Auch wenn nun seit zwei Jahren die ,,alternativen Kreativen“ den Knüppel durch lebensgefühligen Kitt ersetzen sollen, bleibt die Roheit der ,,Wachsenden Stadt“ bestehen: Wert sei nur, wer etwas zu verkaufen hat; die Erweiterung der Lebensmöglichkeiten sei auf Kosten anderer durchzusetzen. Die Dressur auf ökonomischen Output, Einzelkampf und Konkurrenz ist unmenschlich und ahistorisch. Ein Orchester wird nicht dadurch gut, daß eine Geige siegen will.

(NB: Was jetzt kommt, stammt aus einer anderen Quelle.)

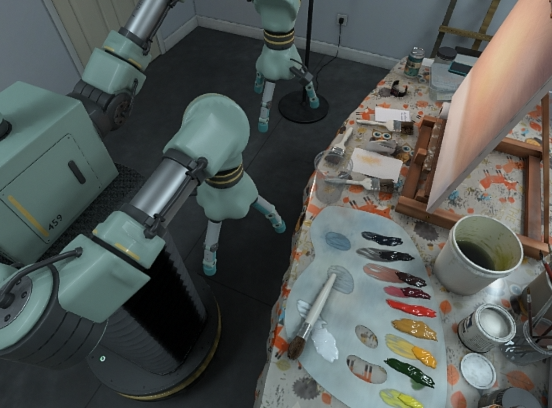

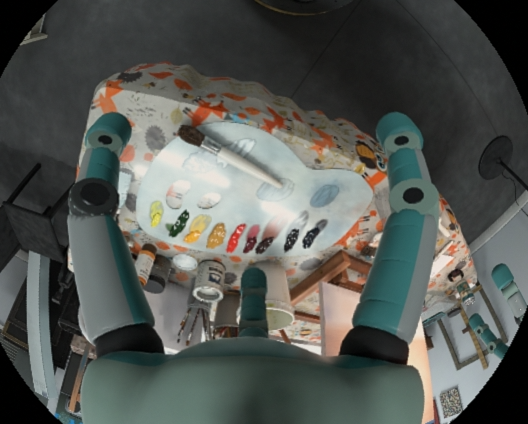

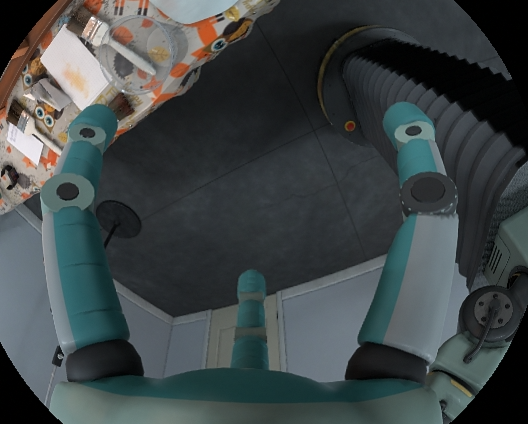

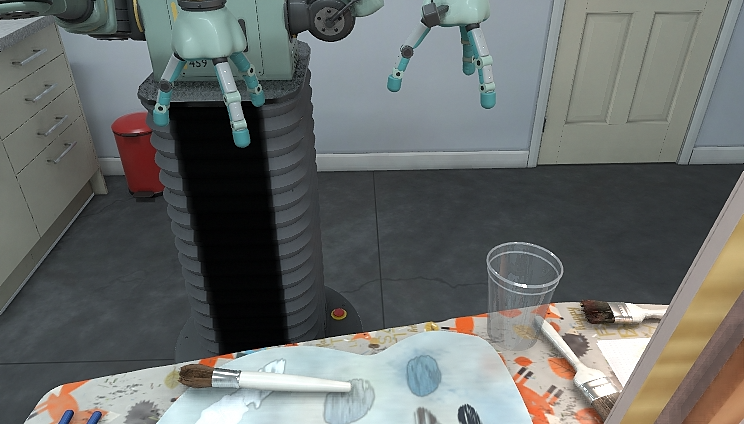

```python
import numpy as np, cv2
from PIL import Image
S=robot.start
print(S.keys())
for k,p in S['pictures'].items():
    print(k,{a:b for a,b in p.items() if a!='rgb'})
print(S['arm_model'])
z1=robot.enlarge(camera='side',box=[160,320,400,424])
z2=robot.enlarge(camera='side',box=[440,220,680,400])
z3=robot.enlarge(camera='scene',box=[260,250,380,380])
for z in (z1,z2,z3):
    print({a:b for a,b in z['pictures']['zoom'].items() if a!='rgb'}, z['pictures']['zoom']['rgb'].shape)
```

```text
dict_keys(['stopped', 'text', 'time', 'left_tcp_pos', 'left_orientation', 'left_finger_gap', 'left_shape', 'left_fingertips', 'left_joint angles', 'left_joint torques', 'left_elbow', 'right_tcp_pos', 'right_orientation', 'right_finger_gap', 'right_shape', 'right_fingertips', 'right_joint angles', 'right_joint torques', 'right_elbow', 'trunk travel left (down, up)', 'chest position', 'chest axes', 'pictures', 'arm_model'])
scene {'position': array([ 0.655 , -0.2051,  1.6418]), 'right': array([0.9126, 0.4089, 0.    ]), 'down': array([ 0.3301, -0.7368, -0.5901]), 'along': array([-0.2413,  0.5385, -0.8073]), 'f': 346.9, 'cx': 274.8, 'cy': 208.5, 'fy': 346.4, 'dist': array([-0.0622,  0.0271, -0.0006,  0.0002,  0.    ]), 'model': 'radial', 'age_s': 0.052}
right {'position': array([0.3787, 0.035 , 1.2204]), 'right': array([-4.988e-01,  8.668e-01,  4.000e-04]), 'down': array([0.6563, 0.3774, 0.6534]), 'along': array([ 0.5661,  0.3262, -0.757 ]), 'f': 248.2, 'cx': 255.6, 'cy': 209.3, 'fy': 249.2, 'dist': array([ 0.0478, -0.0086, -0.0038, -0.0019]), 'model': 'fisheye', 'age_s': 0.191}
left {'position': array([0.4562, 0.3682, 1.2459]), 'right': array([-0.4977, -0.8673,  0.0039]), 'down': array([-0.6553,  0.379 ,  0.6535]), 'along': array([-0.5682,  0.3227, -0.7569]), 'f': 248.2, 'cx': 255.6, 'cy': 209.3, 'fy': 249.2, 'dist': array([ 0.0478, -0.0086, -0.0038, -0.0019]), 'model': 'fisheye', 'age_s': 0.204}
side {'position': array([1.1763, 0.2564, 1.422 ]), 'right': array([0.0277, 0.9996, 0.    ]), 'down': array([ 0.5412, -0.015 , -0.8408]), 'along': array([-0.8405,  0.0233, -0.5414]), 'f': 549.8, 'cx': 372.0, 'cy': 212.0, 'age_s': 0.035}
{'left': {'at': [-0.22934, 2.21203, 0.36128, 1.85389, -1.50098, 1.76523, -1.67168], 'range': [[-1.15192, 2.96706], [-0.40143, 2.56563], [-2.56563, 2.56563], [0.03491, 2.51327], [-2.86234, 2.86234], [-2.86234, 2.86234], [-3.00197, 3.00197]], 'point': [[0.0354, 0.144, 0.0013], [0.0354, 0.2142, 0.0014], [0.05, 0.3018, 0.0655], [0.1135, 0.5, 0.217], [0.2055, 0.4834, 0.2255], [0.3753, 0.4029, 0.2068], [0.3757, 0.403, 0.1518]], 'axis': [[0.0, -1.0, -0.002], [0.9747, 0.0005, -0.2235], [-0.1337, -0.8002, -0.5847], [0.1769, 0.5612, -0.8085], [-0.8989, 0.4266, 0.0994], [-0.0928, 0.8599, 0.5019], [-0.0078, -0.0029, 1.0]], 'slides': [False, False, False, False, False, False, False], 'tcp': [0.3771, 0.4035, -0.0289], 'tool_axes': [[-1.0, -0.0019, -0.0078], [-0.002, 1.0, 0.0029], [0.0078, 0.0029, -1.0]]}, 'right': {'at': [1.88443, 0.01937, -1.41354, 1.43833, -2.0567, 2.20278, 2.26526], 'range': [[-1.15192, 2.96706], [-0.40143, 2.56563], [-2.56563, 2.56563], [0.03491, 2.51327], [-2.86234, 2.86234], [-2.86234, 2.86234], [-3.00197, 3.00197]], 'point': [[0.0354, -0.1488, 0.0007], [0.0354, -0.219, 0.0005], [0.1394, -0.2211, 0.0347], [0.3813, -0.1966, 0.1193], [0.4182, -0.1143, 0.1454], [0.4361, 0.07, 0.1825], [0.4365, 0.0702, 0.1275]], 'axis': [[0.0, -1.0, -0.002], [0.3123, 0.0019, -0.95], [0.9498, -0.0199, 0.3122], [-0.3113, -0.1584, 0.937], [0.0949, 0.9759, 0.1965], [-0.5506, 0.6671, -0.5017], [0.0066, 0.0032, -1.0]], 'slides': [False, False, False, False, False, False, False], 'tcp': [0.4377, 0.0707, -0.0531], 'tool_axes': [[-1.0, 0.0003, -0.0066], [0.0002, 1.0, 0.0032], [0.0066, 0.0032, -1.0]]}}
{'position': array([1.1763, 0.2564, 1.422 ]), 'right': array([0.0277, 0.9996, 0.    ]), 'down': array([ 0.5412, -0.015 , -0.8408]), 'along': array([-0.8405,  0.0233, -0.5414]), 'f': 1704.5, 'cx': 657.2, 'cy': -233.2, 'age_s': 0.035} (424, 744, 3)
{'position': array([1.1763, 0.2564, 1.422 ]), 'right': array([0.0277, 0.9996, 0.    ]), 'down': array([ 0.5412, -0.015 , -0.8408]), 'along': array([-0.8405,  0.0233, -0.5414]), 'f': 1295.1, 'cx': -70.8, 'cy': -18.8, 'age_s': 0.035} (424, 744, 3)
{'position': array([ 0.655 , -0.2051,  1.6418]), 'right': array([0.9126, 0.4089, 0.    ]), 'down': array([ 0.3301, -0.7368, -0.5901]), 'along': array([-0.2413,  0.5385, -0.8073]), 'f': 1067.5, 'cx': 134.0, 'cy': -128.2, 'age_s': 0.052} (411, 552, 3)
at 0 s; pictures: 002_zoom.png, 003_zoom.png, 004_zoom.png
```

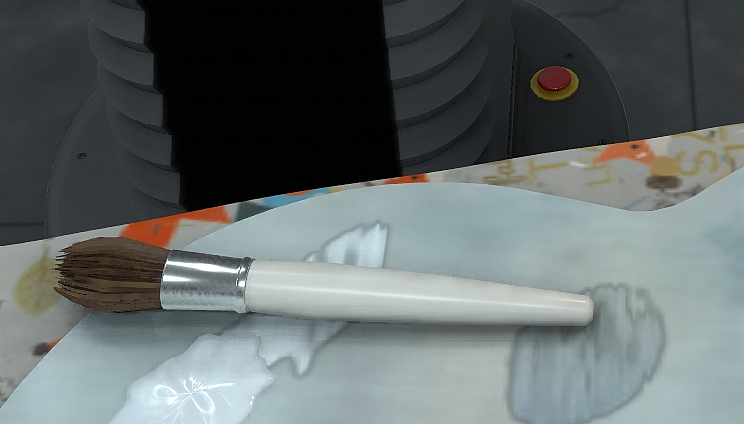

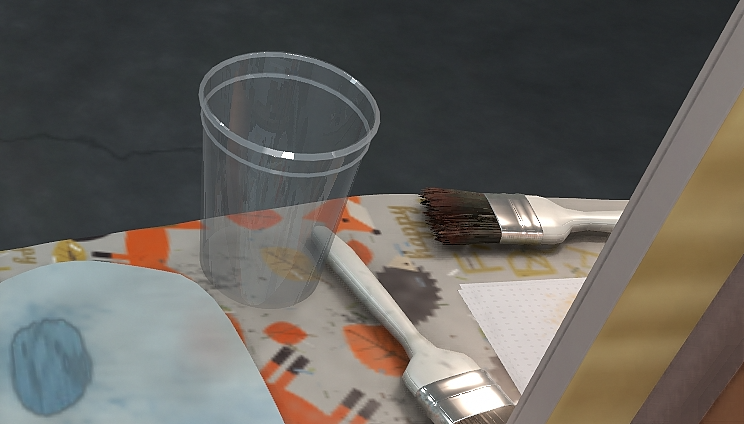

Trauer, Angst, Desorientierung, Depression und Aggression sind zunehmend weit verbreitet, aber keineswegs alternativlos. Sie haben ihre - erkennbaren - sozialen und politischen Ursachen in der gesellschaftlichen Dominanz der profitorientierten Verwertung und dem (verzweifelten) Ellenbogeneinsatz. Jeder und jede kann zu ihrer Überwindung beitragen - durch gesellschaftliche Produktivität, Humanität, Kritik, Klugheit, Solidarität und Freude. Produktiv wird die Kooperation durch eingreifende Opposition zu den - falschen - gesellschaftlichen Normen (,,Leisten“ / ,,Versagen“) für die ökonomische Ausnutzung. Gebührenfreiheit, solidarisches Lernen und sozialkritische Wissenschaften sind Verbesserungen, die menschlich orientieren.